Wednesday, October 14, 2009

Work/play


What should be my focus on this island?

Befores and afters



When the grated chocolate from Gay Odin in Naples was magically removed from our fruit sallad of last night - oh just a simple thing made from one peach, one banana, one plum and a handful of grapes - I had the same feeling American artist Charles Caryl Coleman must have had when his favourite motif was, literally, blown away.

Coleman built the Villa Narcissus and was one of many eccentrics on this island at the beginning of last century. (Apparently the eccentrics have been replaced by people rich with money, not talent, nor folly.)

On his 81st birthday he was dancing the tarantella in a ”blue velvet dinner jacket with his snowy curls and beard shining in the candle-light ... his long thin legs flying.” That must have been 1921. I'll try to do the same thing 2046.

Now almost completely forgotten in the US and Europe, Coleman's work was once sought after. His paintings appealed to various tastes: classical, romantic, commercial, and popular. He seems to have done it all.

When his classical work fell out of popular demand he discovered his grand motif, looking out on the Bay of Naples from his narcissistic villa. There it was: Vesuvius.

Coleman was again prosperous and sold paintings of the furious volcano en masse.

Until April 7, 1906.

That day Vesuvius erupted, and, apart from destroying substantial parts of Naples, ruined Coleman's motif.

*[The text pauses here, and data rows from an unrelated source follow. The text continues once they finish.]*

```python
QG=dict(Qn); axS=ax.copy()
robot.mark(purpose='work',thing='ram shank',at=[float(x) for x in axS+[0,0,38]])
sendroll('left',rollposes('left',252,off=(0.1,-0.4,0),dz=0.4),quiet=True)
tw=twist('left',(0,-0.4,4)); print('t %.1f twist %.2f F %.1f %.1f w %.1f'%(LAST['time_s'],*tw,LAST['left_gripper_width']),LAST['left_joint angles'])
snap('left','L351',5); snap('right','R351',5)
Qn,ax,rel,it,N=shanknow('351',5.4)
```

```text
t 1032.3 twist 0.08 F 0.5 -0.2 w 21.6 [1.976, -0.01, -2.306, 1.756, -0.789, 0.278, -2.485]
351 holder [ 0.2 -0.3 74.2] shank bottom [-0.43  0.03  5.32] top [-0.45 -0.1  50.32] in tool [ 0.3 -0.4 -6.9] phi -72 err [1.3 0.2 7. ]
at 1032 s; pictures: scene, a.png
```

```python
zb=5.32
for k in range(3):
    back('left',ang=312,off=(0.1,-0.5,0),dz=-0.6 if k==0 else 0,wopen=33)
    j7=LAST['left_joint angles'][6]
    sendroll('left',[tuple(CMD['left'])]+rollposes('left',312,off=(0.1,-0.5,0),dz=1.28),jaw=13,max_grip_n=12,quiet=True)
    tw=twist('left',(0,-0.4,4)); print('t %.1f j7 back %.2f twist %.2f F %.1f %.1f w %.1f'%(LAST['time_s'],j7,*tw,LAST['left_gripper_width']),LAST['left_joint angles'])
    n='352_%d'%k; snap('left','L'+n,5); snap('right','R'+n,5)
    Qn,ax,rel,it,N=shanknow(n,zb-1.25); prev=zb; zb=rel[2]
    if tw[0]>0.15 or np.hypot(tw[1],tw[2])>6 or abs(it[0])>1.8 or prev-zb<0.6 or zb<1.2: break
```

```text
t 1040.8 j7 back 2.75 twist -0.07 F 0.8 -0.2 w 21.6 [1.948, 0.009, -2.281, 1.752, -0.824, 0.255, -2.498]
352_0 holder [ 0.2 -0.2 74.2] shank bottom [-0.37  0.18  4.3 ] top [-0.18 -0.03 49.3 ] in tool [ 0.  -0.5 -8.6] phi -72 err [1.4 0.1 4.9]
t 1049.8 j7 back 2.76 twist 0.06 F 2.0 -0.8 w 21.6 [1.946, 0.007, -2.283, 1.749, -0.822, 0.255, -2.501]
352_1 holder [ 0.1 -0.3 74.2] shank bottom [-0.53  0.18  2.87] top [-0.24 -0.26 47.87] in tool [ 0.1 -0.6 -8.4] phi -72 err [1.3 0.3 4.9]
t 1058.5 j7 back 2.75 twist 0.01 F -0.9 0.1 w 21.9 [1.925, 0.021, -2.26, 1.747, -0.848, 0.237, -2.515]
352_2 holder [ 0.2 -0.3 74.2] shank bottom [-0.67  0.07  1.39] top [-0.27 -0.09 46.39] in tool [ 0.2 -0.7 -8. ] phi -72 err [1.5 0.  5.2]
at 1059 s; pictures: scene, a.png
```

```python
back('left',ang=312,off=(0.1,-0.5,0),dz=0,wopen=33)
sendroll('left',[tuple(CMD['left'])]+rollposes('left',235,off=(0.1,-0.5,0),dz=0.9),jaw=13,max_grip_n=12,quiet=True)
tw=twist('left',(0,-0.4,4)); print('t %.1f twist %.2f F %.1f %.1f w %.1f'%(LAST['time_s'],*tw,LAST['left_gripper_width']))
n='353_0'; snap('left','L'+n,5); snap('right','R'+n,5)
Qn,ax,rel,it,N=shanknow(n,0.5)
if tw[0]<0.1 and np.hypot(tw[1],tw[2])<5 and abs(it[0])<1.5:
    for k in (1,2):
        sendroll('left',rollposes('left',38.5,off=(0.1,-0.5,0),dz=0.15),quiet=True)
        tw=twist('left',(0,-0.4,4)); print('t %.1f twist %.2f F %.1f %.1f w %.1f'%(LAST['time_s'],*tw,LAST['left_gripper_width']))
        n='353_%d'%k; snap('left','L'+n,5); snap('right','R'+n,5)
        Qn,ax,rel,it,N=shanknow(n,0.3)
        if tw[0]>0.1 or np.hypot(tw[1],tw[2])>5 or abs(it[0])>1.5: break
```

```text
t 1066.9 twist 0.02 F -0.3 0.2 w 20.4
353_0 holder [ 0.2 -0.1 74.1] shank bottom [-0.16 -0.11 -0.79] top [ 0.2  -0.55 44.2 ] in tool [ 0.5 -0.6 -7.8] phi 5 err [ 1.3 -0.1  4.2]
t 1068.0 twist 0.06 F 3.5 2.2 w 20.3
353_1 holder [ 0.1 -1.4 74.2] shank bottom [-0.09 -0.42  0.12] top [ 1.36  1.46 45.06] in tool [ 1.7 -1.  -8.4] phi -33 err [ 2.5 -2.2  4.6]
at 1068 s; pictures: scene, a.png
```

The volcano had lost its famous cap, and the attration of the image was gone for Charles Caryl and most of his costumers. Coleman stopped painting.

So now you know how I feel about chocolate being removed from my fruit sallad.

The Villa San Michele is on top of the island of Capri, just outside Anacapri, at the end of the impossibly vertiginous 777-step Phoenician stairs, the ancient walk from the Marina grande.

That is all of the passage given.